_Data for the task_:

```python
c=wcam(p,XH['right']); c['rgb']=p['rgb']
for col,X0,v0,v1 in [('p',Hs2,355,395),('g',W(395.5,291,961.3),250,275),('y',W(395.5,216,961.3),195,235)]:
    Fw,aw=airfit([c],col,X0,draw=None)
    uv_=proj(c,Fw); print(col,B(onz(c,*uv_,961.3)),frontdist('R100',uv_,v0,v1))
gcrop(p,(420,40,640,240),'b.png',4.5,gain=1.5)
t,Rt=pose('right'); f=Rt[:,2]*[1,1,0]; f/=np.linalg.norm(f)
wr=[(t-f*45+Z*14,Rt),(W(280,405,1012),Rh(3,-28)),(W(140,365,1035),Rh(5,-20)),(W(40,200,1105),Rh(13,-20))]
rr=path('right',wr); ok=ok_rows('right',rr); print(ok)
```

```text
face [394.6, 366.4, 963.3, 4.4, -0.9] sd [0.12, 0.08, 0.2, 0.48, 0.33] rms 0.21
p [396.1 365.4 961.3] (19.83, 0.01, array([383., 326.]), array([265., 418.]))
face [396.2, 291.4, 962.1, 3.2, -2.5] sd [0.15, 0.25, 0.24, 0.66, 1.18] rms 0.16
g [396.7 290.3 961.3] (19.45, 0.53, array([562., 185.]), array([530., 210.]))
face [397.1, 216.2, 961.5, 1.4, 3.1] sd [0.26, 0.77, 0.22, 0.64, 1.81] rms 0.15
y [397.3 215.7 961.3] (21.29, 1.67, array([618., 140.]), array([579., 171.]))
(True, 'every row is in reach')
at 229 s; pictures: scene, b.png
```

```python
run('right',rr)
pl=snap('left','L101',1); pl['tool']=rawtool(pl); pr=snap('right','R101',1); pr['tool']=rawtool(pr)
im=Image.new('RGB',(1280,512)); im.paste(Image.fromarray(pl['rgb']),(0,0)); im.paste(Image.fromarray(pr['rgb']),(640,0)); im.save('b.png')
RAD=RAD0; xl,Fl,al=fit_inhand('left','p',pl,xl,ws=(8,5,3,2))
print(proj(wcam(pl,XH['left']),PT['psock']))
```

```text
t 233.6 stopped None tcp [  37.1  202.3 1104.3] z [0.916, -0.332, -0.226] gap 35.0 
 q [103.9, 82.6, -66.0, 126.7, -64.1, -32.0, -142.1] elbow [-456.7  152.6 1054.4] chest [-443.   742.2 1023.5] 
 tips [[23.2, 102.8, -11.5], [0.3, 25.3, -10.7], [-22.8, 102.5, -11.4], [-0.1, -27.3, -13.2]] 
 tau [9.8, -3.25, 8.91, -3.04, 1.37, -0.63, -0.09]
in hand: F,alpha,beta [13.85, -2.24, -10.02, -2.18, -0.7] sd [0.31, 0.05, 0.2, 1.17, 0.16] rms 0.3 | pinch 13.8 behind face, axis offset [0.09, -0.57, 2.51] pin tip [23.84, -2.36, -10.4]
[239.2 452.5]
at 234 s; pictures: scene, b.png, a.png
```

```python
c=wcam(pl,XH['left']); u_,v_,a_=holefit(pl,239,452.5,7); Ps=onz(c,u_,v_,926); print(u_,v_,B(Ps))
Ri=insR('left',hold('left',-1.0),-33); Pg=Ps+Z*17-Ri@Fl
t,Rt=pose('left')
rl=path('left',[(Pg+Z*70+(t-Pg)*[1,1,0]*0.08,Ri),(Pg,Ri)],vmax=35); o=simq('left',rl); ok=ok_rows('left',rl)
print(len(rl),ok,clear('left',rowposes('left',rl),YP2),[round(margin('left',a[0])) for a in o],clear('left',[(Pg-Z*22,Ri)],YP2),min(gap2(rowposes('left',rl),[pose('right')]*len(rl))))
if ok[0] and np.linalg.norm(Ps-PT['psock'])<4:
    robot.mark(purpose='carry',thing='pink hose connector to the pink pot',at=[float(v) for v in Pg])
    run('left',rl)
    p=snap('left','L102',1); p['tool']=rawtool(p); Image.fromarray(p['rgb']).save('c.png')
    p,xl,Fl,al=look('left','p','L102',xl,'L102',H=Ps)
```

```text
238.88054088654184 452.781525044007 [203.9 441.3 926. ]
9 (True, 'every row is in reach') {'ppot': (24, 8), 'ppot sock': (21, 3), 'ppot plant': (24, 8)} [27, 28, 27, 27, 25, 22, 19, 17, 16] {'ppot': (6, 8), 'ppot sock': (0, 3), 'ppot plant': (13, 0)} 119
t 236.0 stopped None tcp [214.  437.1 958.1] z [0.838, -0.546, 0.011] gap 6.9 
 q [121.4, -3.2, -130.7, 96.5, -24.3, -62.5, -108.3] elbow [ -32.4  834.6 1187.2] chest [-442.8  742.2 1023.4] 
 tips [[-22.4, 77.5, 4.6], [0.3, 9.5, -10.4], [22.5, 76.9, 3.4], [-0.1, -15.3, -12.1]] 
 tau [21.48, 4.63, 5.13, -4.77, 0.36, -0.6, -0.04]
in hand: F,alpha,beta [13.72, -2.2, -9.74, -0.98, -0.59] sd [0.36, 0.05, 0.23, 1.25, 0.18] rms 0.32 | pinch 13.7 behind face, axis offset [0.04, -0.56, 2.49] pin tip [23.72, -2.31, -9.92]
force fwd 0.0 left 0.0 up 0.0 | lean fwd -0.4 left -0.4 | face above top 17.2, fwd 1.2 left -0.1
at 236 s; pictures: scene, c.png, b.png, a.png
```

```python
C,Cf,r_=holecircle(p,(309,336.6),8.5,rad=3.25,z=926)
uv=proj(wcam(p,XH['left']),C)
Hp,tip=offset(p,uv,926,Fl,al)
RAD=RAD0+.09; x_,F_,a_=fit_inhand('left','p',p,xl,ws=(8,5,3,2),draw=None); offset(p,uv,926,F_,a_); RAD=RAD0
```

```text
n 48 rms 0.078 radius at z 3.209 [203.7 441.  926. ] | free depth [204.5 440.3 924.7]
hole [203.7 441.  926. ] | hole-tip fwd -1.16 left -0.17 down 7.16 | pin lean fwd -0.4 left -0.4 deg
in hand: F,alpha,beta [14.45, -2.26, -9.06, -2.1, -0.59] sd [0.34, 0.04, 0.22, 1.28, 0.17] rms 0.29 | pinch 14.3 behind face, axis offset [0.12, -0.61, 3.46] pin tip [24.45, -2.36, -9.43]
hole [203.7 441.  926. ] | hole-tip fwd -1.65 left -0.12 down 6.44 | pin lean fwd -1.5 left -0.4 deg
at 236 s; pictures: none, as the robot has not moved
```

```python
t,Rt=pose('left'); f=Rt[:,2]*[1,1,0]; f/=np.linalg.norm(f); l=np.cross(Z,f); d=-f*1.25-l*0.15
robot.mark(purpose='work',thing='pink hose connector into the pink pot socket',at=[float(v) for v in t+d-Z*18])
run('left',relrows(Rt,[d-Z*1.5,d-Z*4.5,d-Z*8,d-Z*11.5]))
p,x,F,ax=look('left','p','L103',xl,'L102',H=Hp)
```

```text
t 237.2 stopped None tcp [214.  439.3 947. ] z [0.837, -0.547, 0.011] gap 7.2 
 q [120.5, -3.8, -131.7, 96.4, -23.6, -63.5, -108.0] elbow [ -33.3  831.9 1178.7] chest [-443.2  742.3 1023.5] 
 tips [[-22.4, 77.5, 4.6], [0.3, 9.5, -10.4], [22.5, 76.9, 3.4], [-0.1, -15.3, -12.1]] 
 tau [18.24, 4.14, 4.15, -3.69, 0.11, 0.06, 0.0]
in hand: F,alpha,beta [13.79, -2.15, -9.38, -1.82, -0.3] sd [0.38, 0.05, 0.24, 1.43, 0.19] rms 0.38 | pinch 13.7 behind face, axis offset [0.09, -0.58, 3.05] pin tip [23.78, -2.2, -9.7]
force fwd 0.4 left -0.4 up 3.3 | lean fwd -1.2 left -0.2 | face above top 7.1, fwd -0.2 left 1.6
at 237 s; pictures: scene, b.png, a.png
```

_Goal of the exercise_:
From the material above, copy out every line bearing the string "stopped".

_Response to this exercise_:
t 233.6 stopped None tcp [  37.1  202.3 1104.3] z [0.916, -0.332, -0.226] gap 35.0 
t 236.0 stopped None tcp [214.  437.1 958.1] z [0.838, -0.546, 0.011] gap 6.9 
t 237.2 stopped None tcp [214.  439.3 947. ] z [0.837, -0.547, 0.011] gap 7.2 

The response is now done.